5. Your council’s crisis fund
If you are in an emergency — no money for food, no credit on the meter, or a sudden essential cost you cannot cover — your council is the place to go. In England this is now the Crisis and Resilience Fund; in Scotland it is the Scottish Welfare Fund, in Wales the Discretionary Assistance Fund, and in Northern Ireland Discretionary Support. These are discretionary schemes, so what you get depends on your local scheme and your circumstances. Search your council’s name plus “crisis fund”, or start from our local help page.
6. Food, and help tonight
If there is no money for food this week, that is what food banks exist for and there is no shame in using one. Most need a referral, and a council, GP surgery, school or Citizens Advice can make one. Our food bank finder shows what is near you. If a bill or a debt letter is what is keeping you awake, free debt advice from StepChange on 0800 138 1111 costs nothing and will not judge you. If you are struggling to cope, Samaritans are there day and night on 116 123.

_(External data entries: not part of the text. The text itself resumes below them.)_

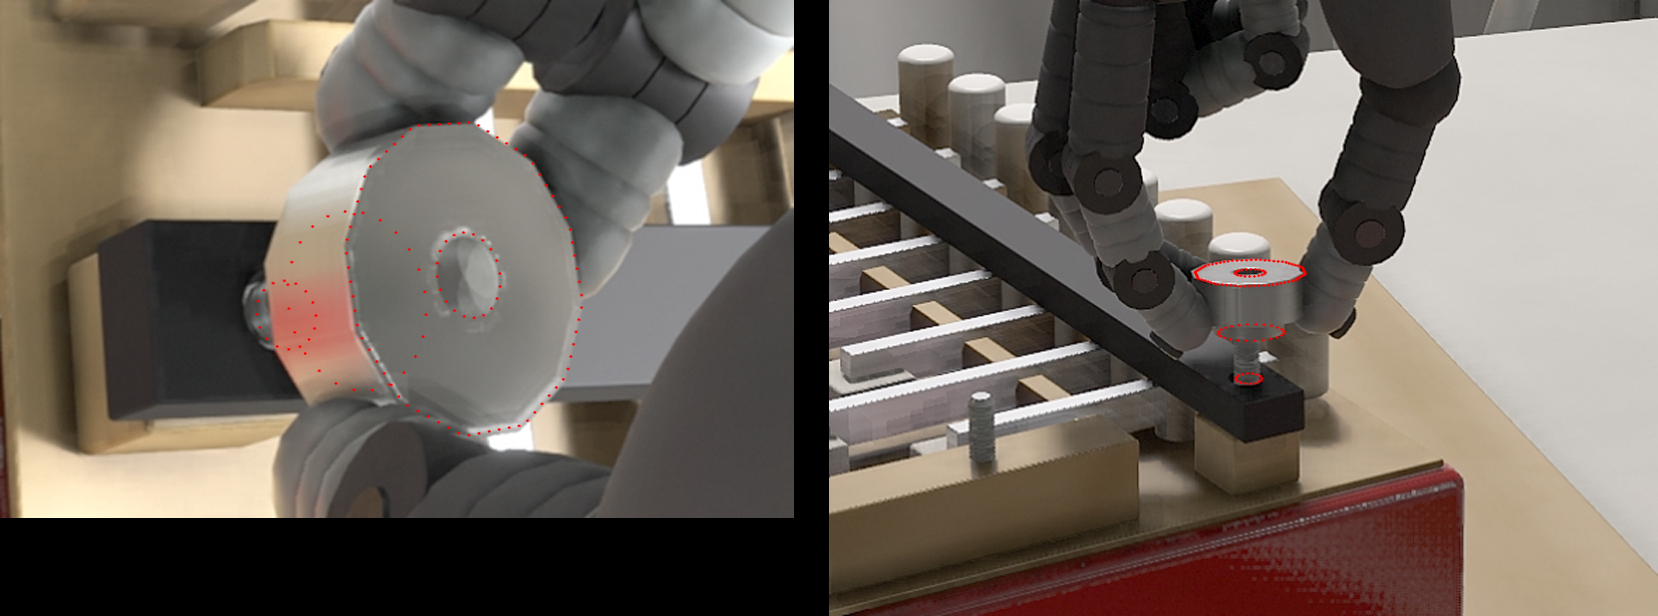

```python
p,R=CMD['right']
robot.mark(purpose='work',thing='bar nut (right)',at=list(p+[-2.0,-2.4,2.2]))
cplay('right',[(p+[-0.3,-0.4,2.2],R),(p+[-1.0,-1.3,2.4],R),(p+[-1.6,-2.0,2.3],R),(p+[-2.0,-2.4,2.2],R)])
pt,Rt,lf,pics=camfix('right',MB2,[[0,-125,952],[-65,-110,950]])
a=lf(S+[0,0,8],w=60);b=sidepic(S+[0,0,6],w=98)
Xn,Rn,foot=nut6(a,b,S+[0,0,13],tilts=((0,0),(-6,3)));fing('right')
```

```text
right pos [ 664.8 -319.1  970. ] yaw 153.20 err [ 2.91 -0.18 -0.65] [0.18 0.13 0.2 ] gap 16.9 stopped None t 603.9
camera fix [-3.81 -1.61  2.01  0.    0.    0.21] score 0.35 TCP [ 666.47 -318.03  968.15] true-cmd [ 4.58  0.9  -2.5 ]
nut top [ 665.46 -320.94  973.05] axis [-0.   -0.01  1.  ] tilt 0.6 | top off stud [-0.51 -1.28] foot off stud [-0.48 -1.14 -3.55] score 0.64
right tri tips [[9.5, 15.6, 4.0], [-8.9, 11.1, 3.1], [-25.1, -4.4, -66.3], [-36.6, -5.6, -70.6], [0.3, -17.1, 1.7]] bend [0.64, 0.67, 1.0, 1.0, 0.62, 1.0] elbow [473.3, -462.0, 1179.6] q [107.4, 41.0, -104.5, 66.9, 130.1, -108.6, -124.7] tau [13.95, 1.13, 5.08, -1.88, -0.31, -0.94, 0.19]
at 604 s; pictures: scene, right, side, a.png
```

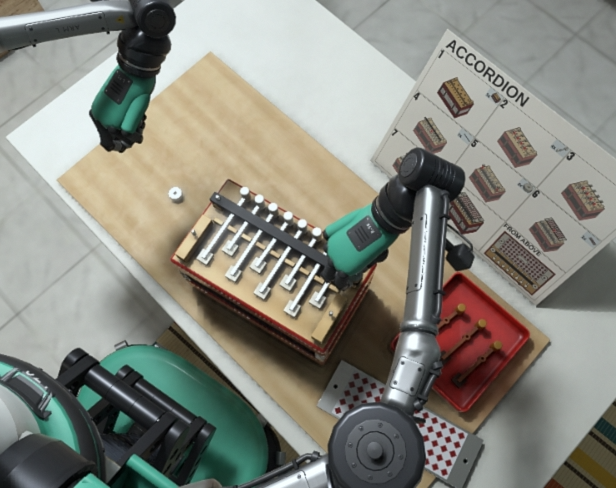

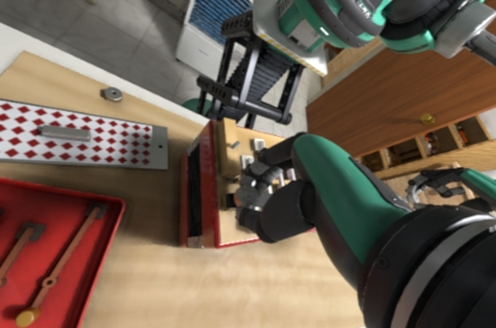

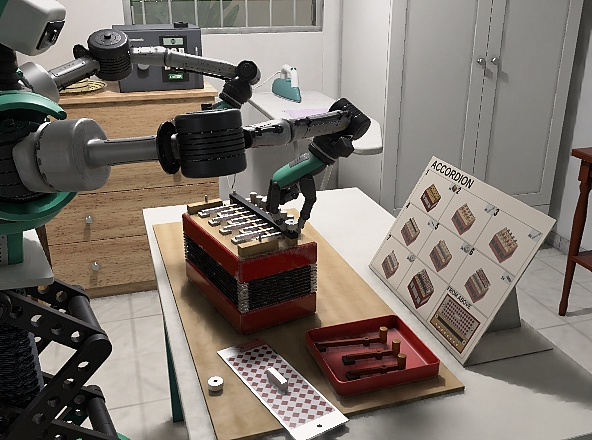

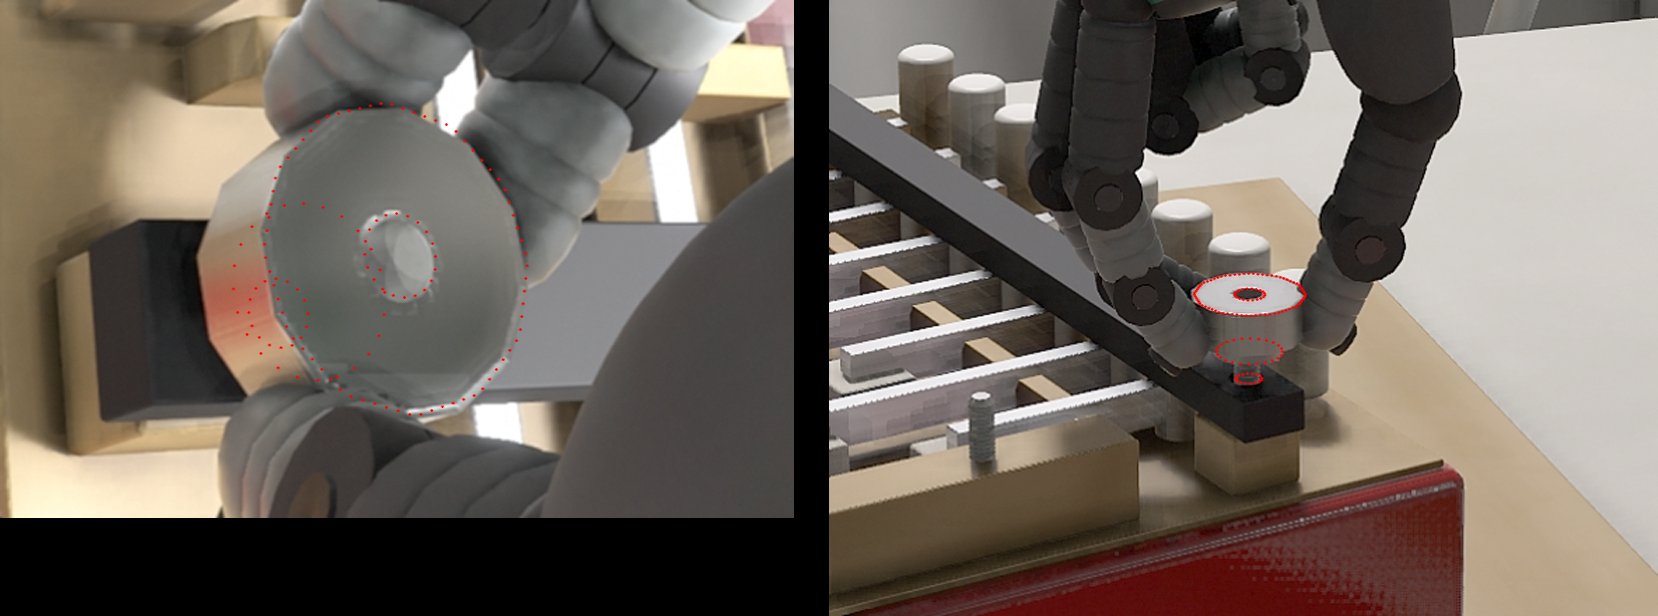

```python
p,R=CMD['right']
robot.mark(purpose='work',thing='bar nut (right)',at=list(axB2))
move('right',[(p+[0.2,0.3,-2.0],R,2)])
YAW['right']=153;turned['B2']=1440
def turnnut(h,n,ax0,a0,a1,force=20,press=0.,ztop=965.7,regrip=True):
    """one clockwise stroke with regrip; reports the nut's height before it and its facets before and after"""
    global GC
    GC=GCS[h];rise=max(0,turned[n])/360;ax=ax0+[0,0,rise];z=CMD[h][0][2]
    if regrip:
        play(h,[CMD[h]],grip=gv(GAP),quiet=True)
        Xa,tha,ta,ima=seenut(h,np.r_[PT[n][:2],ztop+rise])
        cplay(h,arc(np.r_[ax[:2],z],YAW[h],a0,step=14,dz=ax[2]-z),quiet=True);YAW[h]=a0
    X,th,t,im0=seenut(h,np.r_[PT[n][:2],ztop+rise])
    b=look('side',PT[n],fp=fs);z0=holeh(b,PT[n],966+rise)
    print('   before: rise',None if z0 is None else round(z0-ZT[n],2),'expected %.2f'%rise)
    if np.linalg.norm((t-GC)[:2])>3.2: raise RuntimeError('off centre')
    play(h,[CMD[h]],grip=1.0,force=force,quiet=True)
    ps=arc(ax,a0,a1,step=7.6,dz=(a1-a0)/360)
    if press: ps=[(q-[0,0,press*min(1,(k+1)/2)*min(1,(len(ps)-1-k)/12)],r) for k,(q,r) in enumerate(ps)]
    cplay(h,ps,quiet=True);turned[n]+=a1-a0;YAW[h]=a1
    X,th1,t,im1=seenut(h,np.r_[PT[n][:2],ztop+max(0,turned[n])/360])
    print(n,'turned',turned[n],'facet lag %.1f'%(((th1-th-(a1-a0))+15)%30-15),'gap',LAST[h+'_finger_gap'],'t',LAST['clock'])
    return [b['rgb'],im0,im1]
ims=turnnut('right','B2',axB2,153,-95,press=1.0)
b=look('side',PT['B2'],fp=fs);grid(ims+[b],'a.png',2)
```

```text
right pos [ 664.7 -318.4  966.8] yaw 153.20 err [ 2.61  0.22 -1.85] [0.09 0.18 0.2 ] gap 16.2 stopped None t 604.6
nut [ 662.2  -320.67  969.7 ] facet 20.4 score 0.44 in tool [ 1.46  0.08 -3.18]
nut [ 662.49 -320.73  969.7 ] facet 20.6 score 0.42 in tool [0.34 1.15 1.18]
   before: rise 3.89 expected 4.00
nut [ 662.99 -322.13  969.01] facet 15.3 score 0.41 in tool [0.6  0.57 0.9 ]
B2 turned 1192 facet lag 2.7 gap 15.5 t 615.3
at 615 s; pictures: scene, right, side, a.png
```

Watch out for the scam texts
Because so many people are still searching for cost of living money, fake “you are eligible for a new cost of living payment — claim here” texts and emails are common. Real support is never claimed through a link in an unexpected message, and the DWP will never ask for your bank details by text. If you get one, do not click. Forward suspicious texts to 7726 and check anything you are unsure about with our scam checker.
What to do this week
Pick three things and do them: run a free benefits check, phone your council and ask what its crisis scheme and Council Tax Reduction scheme cover, and ask your water and broadband providers whether you qualify for a social tariff. None of it costs anything, none of it needs a login, and between them they are where the real money is in 2026.

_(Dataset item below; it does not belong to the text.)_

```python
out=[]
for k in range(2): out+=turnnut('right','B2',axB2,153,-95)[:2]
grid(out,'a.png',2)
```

SortedUK is an independent service and is not affiliated with any government body. We are not FCA-regulated, not a charity and not a law firm — where a human adviser is the right move, we will always point you to Citizens Advice, StepChange or another free UK service. Figures in this article were verified in July 2026 against GOV.UK, DWP and mygov.scot published guidance. Rates change — always confirm on the official page before you rely on a figure.